Um pai que tem dois filhos deve sempre agir do mesmo modo com os dois? Caso a pergunta fosse outra ainda: É justo um pai punir um filho desobediente deixando-o sem presente e presenteando os outros filhos obedientes? A primeira questão diz respeito à noção de justiça distributiva, que se define pela igualdade e a segunda diz respeito à noção da justiça retributiva, relacionada a sansão.

Quanto à segunda pergunta precisa ser subdividida: pensando que os dois são filhos e que têm direitos comuns, a resposta seria sim, um pai deve agir do mesmo modo com os dois filhos, mas se os filhos fossem os da segunda pergunta, ou se tratasse de um filho bebê e outro adolescente, é impossível que os pais ajam da mesma maneira com ambos. No primeiro caso, o pensamento diz respeito à justiça distributiva por igualdade:

Mas, para que haja real igualdade e autêntica necessidade de reciprocidade, é necessária uma regra coletiva, produto sui generis da vida em comum: é preciso que, das ações e reações dos indivíduos uns sobre os outros, nasça a consciência de um equilíbrio necessário, obrigando e limitando, ao mesmo tempo, o alter e o ego. Este equilíbrio ideal entrevisto por ocasião de cada disputa e cada pacificação, supõe naturalmente, uma longa educação recíproca das crianças, umas pelas outras. (Piaget, 1932/1994, p.239)

Com relação ao segundo caso, ou seja, pensando que cada filho é um, com suas necessidades, suas características, suas dificuldades, o genitor precisa levar em conta todos esses fatores para ser justo. Segundo Piaget: “O igualitarismo simples cede passo diante de uma noção mais refinada de justiça, que podemos chamar a “equidade”, a qual consiste em nunca definir a igualdade sem considerar a situação particular de cada um”. (Piaget, 1932/1994, p.216).

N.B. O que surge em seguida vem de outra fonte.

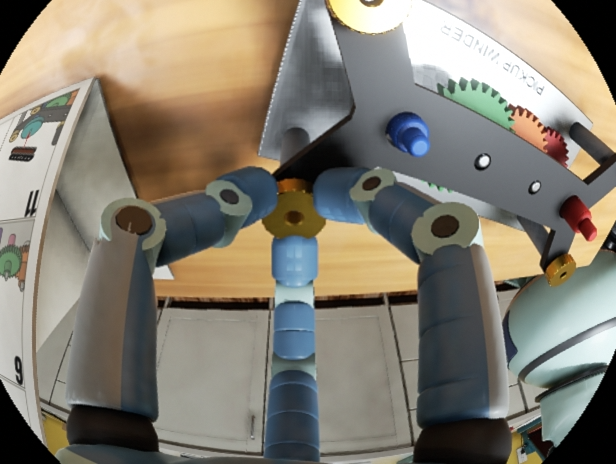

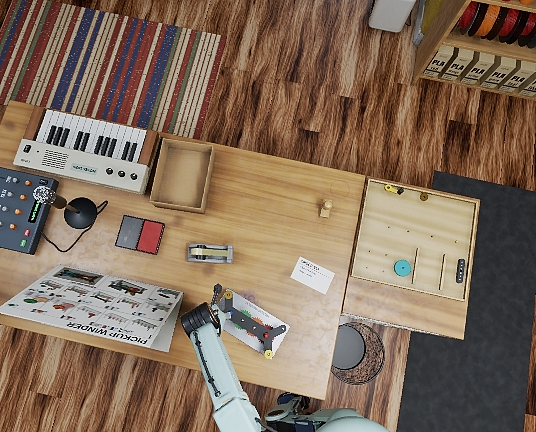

Assim a justiça que os pais ensinam aos seus filhos é muito mais aquela que os seus atos revelam na convivência e nas relações diárias, que a justiça pregada ou verbalizada nas lições de moral. Um pai pode falar e não agir conforme as suas palavras? A resposta é não.

A autoridade como tal não poderia ser fonte de justiça, porque o desenvolvimento da justiça supõe a autonomia. Naturalmente, isto não significa que o adulto não tenha nada a ver no desenvolvimento da justiça, mesmo distributiva. À medida que ele pratica a reciprocidade com a criança e prega com o exemplo e não apenas com as palavras, exerce, aqui como em tudo, sua enorme influência. (Piaget, 1932/1994, p.239).

Portanto, trata-se de uma questão de justiça e de reciprocidade: o dever dos filhos de respeitar aos pais implica que os pais respeitem os filhos também. Em outras palavras, a proposta do respeito mútuo, da obediência aos princípios de justiça que nascem das relações de cooperação, é o caminho único para a construção da autonomia.